Absolute value (estimate)/SE.

We have tried to correlate integrin haplotypes with bleeding tendency in a well-characterized group of families previously diagnosed as VWD type 1. These families were initially recruited according to predefined enrollment criteria applied to the 154 families enrolled by 12 hemophilia centers from 9 European countries. The aims of this European project were to determine the best clinical and molecular markers for diagnosis and management of previously diagnosed VWD type 1. Because several factors are known to interfere with VWF levels within the same VWD families and to influence their clinical behavior in terms of bleeding tendency, this pilot study on the role of adhesion receptor gene haplotypes on bleeding tendency in 14 families collected by one partner (P03, Milan) was approved by all of the other partners of this European project.
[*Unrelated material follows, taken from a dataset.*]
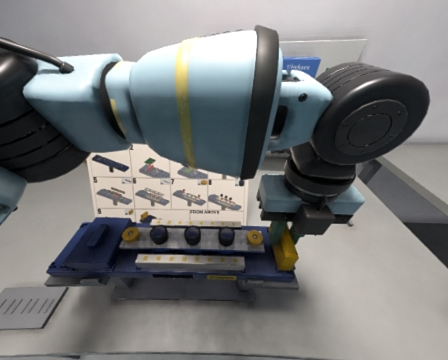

All 14 families with previously diagnosed VWD type 1 satisfied the criteria of enrollment, but several affected individuals showed an apparent reduction of VWF:RCo versus VWF:Ag (F01, F03, F04, F05, F13, F14), whereas others (F06 and F07) were characterized by very low VWF measurements. This is not surprising because the diagnosis of VWD has been improved in the last 10 years. Updated criteria for the classification of VWD type 1 have not yet been approved by the SSC of the ISTH. A panel of experts of this committee is now working on a proposal for an updated classification of VWD type 1 versus 2.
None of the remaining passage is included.